Fotos: ArchivoFotos: ArchivoCAMAGÜEY.- Siento voces, luces encendidas, trajín inusual a esa hora. Miro el reloj. 1:58 a.m. Me levanto asustada, abro la puerta del cuarto. Mi hermana me asalta: tata, se murió Fidel.

Fue la peor de las noticias. “No Yisse, no puede ser”, es lo único que digo desencajada y nerviosa. Enciendo la televisión. Parece cierto; está el Fidel del desembarco. Lloro. Viene mi mamá. “Sí, Yasse, nos llamó ahora tu tío y tu tía Mirtha; también me avisaron del trabajo, tengo que ir para allá”. Vuelvo a la cama y no logro conciliar el sueño.

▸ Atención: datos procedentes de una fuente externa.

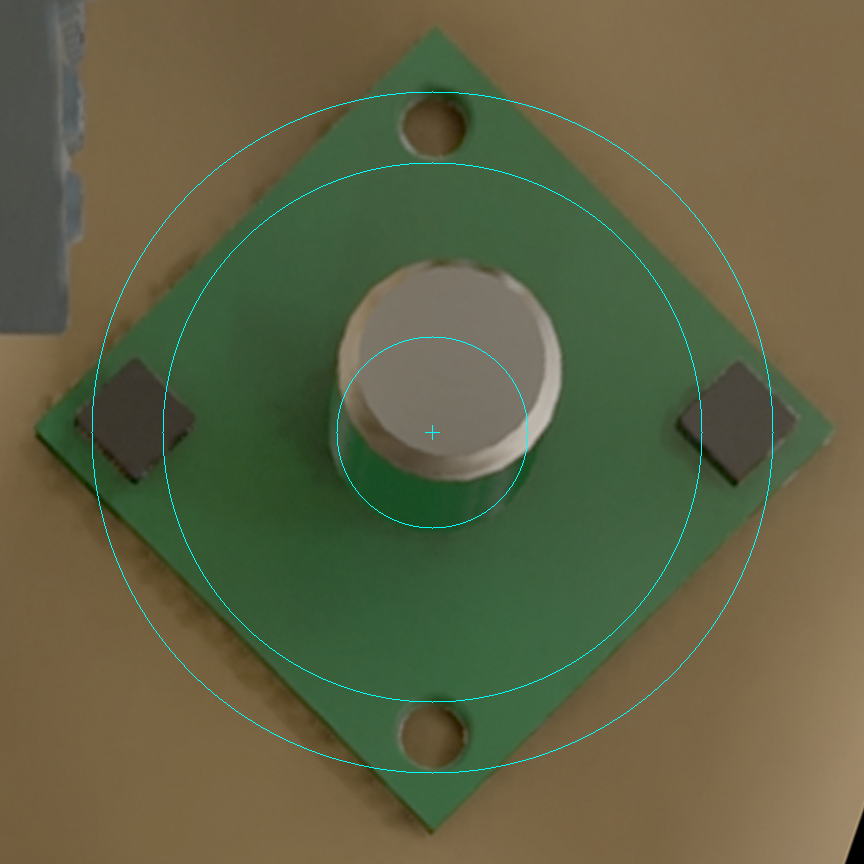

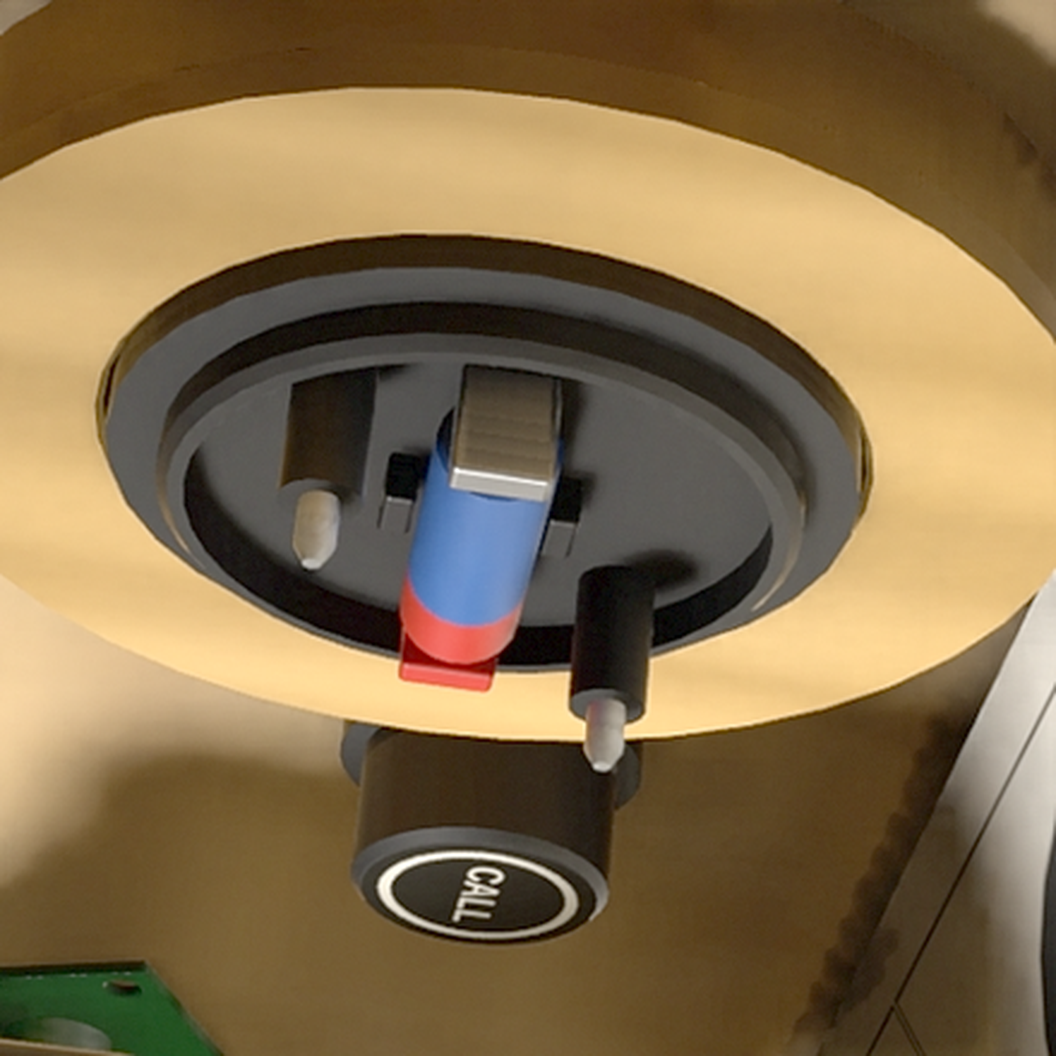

Digo como si alguien me escuchara: fue un hombre bueno, cuánto lo he querido.

Y entonces recuerdo la ocasión en que lo descubrí; el día en que se me volvió para siempre, certeza, cariño, faro, deseo. Tendría unos siete años cuando el regaño-enseñanza de mi papá me lo colocó bien hondo en el pecho, como luz de neón, a pesar de la escasez de calendarios, del apagón repentino, de la ducha que en ese momento todo me desprendía. El agua no me lo resbaló; me lo incrustó con empeño, en superlativo.

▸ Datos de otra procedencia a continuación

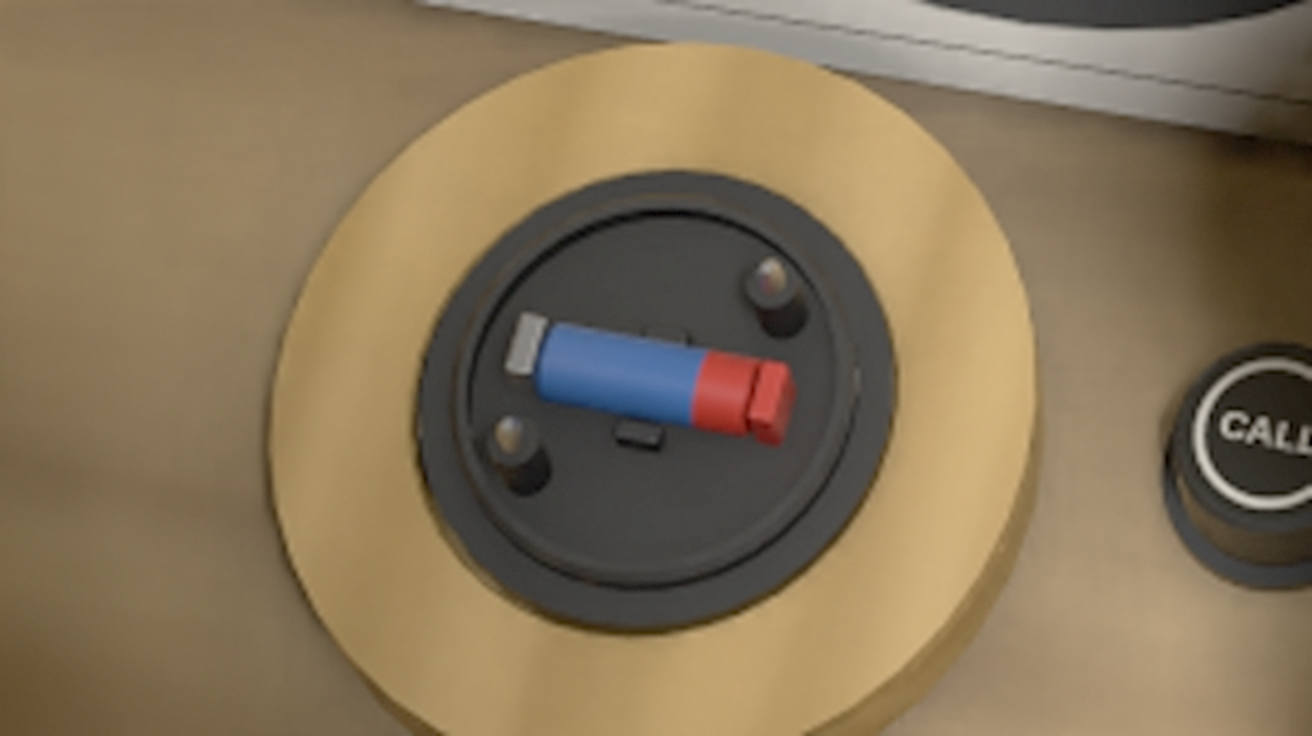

Pensé en los discursos. En las reiteradas apariciones televisivas. En los recorridos. En el apego a su pueblo. En la emoción de tantos cientos que pudieron tocarle la mano, emularle el paso grande, besarlo, abrazarlo. Pensé en mi hermana y en su turbación en plena madrugada a pesar de no haberle tenido tan cerca como yo u otras generaciones. En mis futuros hijos, que tendrán que conocerle por los libros, por alguna clase inalcanzable, desde mis ardores, o en el tono de orgullo de su padre, quien en sana porfía intentará ganarme “terruño” porque su Palma Soriano fue la primera capital de la Revolución —ciudad tomada y liberada por el Ejército Rebelde el 27 de diciembre de 1958—, y porque desde allí Fidel informó al pueblo a través de las ondas de Radio Rebelde sobre el triunfo revolucionario.

Pensé en las tantas veces en que me asustó su probable partida. En aquel día de febrero de 2008 cuando nos reunieron en la Vocacional para leernos su carta de renuncia como presidente aduciendo su “estado crítico de salud”. Fue como el presagio de la noticia parca de este 25. Fue sacudida, bofetada, quebranto sin consuelo, fue desamparo, consternación, fue no hallar la ruta a mitad del camino.

Porque yo, como tantos, lo creía/creo inmortal, lo creía/creo infaltable, lo creía/creo humano, sí, pero de otra galaxia. Y él, aunque son indescifrables los gases, sustancias, magnitudes de las que está hecho, tampoco escapa a la carne, a los huesos. Así lo comprendí este 26 de noviembre, y duele... Sobre todo porque me niego a aceptar tal verdad como mera traición de la semántica.

En aquel entonces de 2008, como ahora, lloré. Todo con él siempre me ha conmovido hasta las raíces. Justo como me sucede cuando leo o veo escenas de padres e hijos, sin importar la carga dramática, esos trueques de cariños simplemente me conmueven. Será por eso que mi amiga Leydis, que tanto me conoce, siempre me lo mienta como “tu papá Fidel”. Vuelvo a pensar, y este pensamiento me ahoga. No pude estrecharlo en mis brazos; no pude verle cerca y darle, al menos, un beso fugaz (como soñaba).  Coño, no pude conocer a mi papá Fidel.

Pero como la muerte no alcanza para drenarnos las venas y llevarse junto a los nuestros el calor de la sangre, y pese a la tozudez de esta nueva misión suya que nunca aprobaremos, me sigo quedando con su figura trepidante, con su doctrina, con sus resonancias. A fin de cuentas, los padres nunca abandonan.